Causality-Driven One-Shot Learning for Prostate Cancer Grading from MRI
This addresses the problem of limited labeled data for medical image classification, particularly for prostate cancer grading, though it appears incremental as it builds on existing meta-learning and causality concepts.
The paper tackles prostate cancer grading from MRI in low-data scenarios by developing a causality-driven one-shot learning method that extracts cause-effect relationships between image features.

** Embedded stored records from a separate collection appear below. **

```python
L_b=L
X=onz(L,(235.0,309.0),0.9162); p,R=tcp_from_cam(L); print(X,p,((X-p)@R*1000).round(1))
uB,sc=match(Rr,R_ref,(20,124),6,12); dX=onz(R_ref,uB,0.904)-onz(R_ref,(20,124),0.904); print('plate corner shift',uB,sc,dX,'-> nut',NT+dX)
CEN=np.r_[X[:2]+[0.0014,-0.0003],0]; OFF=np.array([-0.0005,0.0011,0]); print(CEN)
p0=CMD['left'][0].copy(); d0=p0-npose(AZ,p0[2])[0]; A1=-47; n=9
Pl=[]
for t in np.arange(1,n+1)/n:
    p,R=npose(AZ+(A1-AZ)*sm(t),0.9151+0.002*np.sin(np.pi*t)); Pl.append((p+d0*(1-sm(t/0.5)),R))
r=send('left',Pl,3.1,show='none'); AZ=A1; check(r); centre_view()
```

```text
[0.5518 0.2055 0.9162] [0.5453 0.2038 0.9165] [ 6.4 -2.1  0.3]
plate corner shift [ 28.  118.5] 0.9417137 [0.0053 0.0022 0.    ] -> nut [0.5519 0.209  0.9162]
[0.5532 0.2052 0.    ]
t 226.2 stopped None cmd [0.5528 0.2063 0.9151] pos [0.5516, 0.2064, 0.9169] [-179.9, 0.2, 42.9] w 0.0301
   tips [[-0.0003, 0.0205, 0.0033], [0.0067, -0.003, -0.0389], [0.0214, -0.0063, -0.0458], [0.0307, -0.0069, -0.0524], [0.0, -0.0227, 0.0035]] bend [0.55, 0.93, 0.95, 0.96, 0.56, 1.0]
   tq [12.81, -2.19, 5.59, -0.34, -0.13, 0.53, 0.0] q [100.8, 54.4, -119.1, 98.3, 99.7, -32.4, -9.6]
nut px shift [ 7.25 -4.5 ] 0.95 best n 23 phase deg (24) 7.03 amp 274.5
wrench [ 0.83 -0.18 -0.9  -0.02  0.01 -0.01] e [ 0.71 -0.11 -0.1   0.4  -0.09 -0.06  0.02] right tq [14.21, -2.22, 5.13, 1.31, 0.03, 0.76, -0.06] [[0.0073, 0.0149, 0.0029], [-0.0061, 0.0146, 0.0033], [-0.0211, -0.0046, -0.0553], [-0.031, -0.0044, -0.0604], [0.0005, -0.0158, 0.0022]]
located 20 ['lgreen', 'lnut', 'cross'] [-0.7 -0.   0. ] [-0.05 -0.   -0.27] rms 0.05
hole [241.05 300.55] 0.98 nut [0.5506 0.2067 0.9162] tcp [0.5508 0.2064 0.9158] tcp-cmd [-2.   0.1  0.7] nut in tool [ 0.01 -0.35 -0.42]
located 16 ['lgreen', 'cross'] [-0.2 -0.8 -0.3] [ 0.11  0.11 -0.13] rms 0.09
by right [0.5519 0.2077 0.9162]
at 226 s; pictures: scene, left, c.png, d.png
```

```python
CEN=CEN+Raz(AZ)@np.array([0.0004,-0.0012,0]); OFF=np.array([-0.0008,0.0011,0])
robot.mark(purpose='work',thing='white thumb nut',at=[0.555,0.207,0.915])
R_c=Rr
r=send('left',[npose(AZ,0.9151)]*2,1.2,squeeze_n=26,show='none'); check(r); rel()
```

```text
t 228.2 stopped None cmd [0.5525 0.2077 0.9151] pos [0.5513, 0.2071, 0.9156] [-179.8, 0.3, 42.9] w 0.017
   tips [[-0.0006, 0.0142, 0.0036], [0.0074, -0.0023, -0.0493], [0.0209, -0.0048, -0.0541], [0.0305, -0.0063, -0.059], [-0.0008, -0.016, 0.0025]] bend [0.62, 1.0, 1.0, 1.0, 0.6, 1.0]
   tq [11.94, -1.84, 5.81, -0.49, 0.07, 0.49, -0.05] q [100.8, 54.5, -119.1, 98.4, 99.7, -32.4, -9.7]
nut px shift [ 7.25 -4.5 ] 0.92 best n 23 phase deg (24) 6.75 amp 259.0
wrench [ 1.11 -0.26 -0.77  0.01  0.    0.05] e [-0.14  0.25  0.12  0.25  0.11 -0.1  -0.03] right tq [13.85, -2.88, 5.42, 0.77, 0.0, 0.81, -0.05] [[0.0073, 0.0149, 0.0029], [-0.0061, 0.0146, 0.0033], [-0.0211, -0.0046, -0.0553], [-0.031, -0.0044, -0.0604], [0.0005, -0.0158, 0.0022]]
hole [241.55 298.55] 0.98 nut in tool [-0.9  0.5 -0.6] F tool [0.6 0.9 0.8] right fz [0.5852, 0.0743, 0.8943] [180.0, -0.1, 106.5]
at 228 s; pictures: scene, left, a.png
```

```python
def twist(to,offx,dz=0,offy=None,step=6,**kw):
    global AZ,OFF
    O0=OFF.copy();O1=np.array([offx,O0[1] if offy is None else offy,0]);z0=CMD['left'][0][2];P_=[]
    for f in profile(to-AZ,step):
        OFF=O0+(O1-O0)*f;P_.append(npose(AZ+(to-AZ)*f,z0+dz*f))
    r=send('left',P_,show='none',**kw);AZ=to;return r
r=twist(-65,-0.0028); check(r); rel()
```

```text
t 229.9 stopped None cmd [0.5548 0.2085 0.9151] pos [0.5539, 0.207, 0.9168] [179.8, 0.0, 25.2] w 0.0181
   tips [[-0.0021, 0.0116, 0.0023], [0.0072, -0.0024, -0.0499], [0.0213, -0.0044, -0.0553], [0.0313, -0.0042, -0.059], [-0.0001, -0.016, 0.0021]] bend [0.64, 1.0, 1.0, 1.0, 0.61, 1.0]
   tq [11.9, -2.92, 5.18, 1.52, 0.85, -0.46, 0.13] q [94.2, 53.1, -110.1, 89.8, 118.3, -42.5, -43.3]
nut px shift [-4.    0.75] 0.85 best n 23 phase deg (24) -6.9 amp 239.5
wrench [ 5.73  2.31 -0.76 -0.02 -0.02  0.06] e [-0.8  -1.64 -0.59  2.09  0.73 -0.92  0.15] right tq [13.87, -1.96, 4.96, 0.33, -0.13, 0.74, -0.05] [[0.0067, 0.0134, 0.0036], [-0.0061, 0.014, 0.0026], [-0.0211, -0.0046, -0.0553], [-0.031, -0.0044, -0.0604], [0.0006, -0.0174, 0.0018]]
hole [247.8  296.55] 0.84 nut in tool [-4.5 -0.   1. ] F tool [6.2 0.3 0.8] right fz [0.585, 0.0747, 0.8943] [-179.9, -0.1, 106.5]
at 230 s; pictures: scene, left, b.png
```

The approach shows enhanced ability to discern relevant information and yields more reliable and interpretable predictions on a publicly available prostate MRI dataset.
In this paper, we present a novel method to automatically classify medical images that learns and leverages weak causal signals in the image. Our framework consists of a convolutional neural network backbone and a causality-extractor module that extracts cause-effect relationships between feature maps that can inform the model on the appearance of a feature in one place of the image, given the presence of another feature within some other place of the image. To evaluate the effectiveness of our approach in low-data scenarios, we train our causality-driven architecture in a One-shot learning scheme, where we propose a new meta-learning procedure entailing meta-training and meta-testing tasks that are designed using related classes but at different levels of granularity. We conduct binary and multi-class classification experiments on a publicly available dataset of prostate MRI images. To validate the effectiveness of the proposed causality-driven module, we perform an ablation study and conduct qualitative assessments using class activation maps to highlight regions strongly influencing the network's decision-making process. Our findings show that causal relationships among features play a crucial role in enhancing the model's ability to discern relevant information and yielding more reliable and interpretable predictions. This would make it a promising approach for medical image classification tasks.